Opinion
No. 5019.
February 9, 1933.
Appeal from the District Court of the United States for the District of Delaware; John P. Nields, Judge.
Louis Davis was convicted of devising a scheme to defraud and using the mails in execution of such scheme, and he appeals.
Reversed.
P. Warren Green, of Wilmington, Del., for appellant.
Leonard E. Wales, U.S. Atty., of Wilmington, Del.
Before BUFFINGTON, WOOLLEY, and THOMPSON, Circuit Judges.
Louis Davis was indicted and tried for devising a scheme to defraud and using the mails in executing the scheme in violation of section 215 of the Criminal Code (18 USCA § 338). On conviction and sentence he appealed, filing several assignments of error of which only one calls for discussion. The others are put aside as insubstantial or not founded on exceptions.
The defendant charges by the pertinent assignment that the court erred in refusing his motion for a directed verdict of acquittal which was predicated on a claim that there is no proof he devised a scheme to defraud by preparing for a commercial agency a false statement of his financial condition and no proof that, for the purpose of executing the scheme, he mailed the statement or caused it to be mailed. Reiterating his position on this appeal and restating it in the form of questions involved, the defendant makes two inquiries: One, was there sufficient evidence on the issue whether he devised a scheme to defraud which justified submission of the case to the jury? We answer, there was. The other, was there any evidence that he mailed the financial statement or caused it to be mailed in executing the scheme? Our answer to this question must await a statement of facts.
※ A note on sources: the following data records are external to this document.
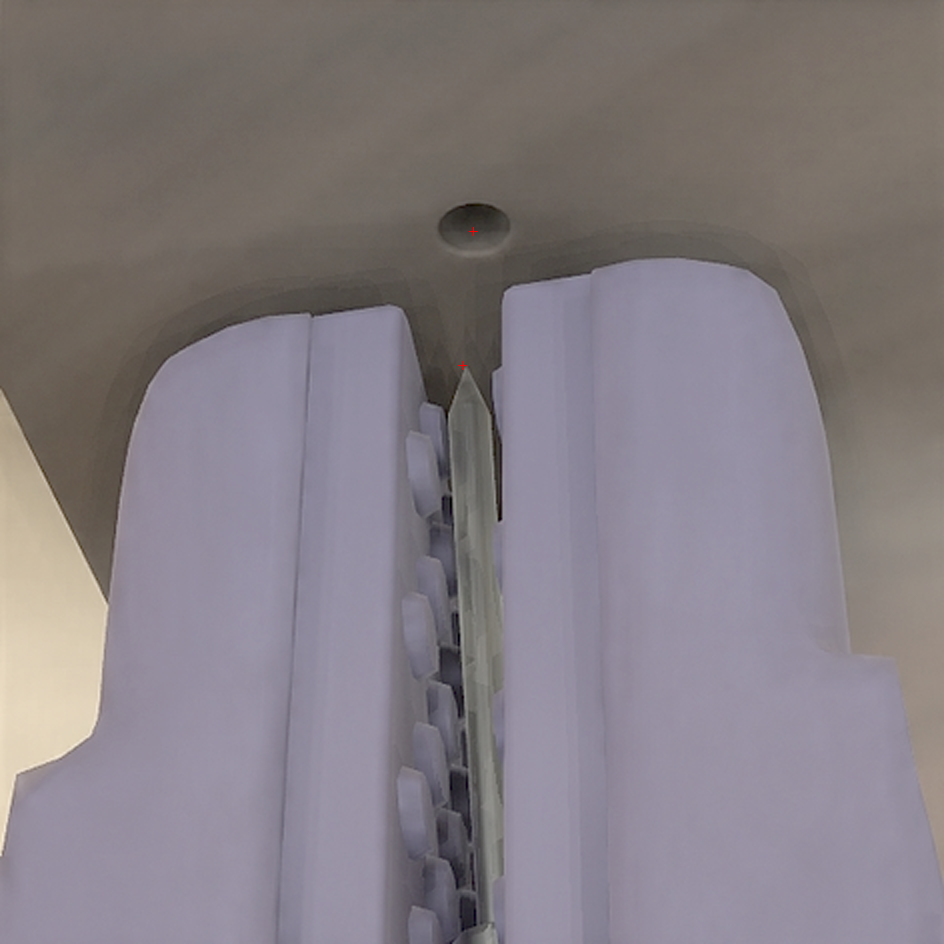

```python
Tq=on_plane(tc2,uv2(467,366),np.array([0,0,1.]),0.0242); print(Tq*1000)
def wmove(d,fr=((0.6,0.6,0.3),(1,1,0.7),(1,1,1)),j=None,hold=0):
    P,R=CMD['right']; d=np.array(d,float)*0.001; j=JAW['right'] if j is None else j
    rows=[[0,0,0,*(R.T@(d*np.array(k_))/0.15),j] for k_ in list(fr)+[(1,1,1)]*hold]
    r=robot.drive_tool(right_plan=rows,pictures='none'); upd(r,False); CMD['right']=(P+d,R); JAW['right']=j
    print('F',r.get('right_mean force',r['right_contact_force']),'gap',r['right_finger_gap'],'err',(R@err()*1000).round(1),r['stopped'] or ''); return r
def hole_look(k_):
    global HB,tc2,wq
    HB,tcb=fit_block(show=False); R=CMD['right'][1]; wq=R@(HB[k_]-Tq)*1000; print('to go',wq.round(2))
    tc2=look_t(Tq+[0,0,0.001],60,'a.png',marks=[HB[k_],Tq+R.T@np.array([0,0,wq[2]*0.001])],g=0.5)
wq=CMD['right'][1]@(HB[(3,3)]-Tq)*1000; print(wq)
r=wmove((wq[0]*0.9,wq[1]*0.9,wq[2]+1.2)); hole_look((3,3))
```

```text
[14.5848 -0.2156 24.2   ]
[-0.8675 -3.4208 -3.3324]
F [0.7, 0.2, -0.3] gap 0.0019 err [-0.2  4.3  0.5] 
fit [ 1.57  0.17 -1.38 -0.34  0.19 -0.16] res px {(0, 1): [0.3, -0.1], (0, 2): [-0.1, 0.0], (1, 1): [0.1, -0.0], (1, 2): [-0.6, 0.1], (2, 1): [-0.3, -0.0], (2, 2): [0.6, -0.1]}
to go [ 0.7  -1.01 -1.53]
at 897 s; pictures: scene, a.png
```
In order clearly to bring out the government's evidence on this the second element of the crime charged, we shall, contrary to custom, state the evidence for the defendant. It appears that Davis was a jeweler doing a small retail business in the city of Wilmington, Delaware. J.J. Smokler was a wholesale jeweler doing business in the city of New York. He was also a member and director of the National Jewelers' Board of Trade which, acting as a commercial agency, obtained financial statements from retail jewelers and accorded them ratings. Smokler had a policy of not accepting business from concerns without an approved rating by this commercial organization. Lopartin was a salesman for Smokler. When soliciting business from Davis, Lopartin told him that before Smokler would sell him goods he must give a financial statement to the Board of Trade and obtain a rating. Davis replied that he had a blank form for such a statement recently received from the Board of Trade which he would fill in and hand him if he would call for it after lunch. Lopartin returned to the shop, saw Davis sign the completed statement on the Board's form and received it from him for the purpose of personally carrying and showing it to Smokler, his employer, after which it was to be given to the Board of Trade. On going to the railroad station with an intention to take a train for New York, Lopartin said he changed his mind and concluded to go to Washington for more business. Thereupon he bought a stamp at a place opposite the station and he himself mailed the financial statement to the Board of Trade in the addressed envelope, writing his employer what he had done. Davis denied mailing the statement and confirmed Lopartin's testimony so far as it related to their mutual actions.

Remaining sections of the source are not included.